Wanted to play a centre vote for Newcastle.
Presenter asks
What's your attitude toward the present situation [of drugs in sport]?
It's simple, it's cheating... when I was if I'd cheated ten years ago, or fifteen years ago, when I was running, then I'd know I'd cheated and I'd know I'd only cheated myself... if you've cheated yourself, then you can't get any lower than that.
Presenter asks
What was the proudest moment [of your career]?
Athletically the best moment was when I won the European Championships in nineteen seventy four in the five thousand meters. But sort of, um emotionally, the best moment was when we opened the Gateshead Stadium in nineteen seventy four... and I broke the world record for three thousand meters
Presenter asks
Do you think, generally speaking, that we do enough in this country [for sport] compared to other countries?

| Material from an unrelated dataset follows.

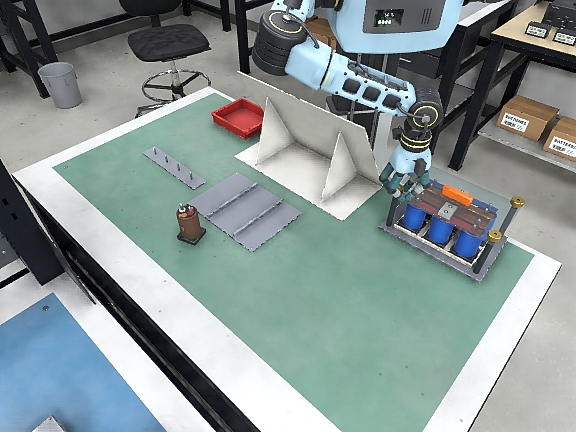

We are still backward. We're we're backward in the provision of facilities. We're very, very forward in the organization of events... I think we get more pleasure out of our sport, and I think we've got a wider uh variety of sports available. And sport is a is a great thing. Without sport I think the the life of the British nation would be a lot a lot poorer.
“I would never ever have wanted to have to run for money. I mean, you know, it was all right getting paid for running, but actually to to have to run to pay your mortgage and be you know, if you finish first then you can live for the next year and if you don't then I don't know.”
“I'm much more interested in talking about a guy who lives in Inverness or Glasgow or Newcastle or Birmingham or Manchester, looking at that thing on television, getting him off his backside and saying, I'm going to be in that and going in it l yeah later. That to me is a much better story than you know who's the biggest guy who can throw the shot furthest and who took the most drugs, you know.”
“I might be sitting here, I might be the best table tennis player the world's ever seen, but I don't know because I never tried, I never bothered, nobody ever in you know, got me interested in it.”
“I never taught them some of the things that I had to offer, which were things like Never Give Up on a Dream. And if you have a dream, then go for it. And there's nothing wrong in that. And sometimes people and kids and generations should be reminded it's good to dream and it's good to try and fulfil a dream.”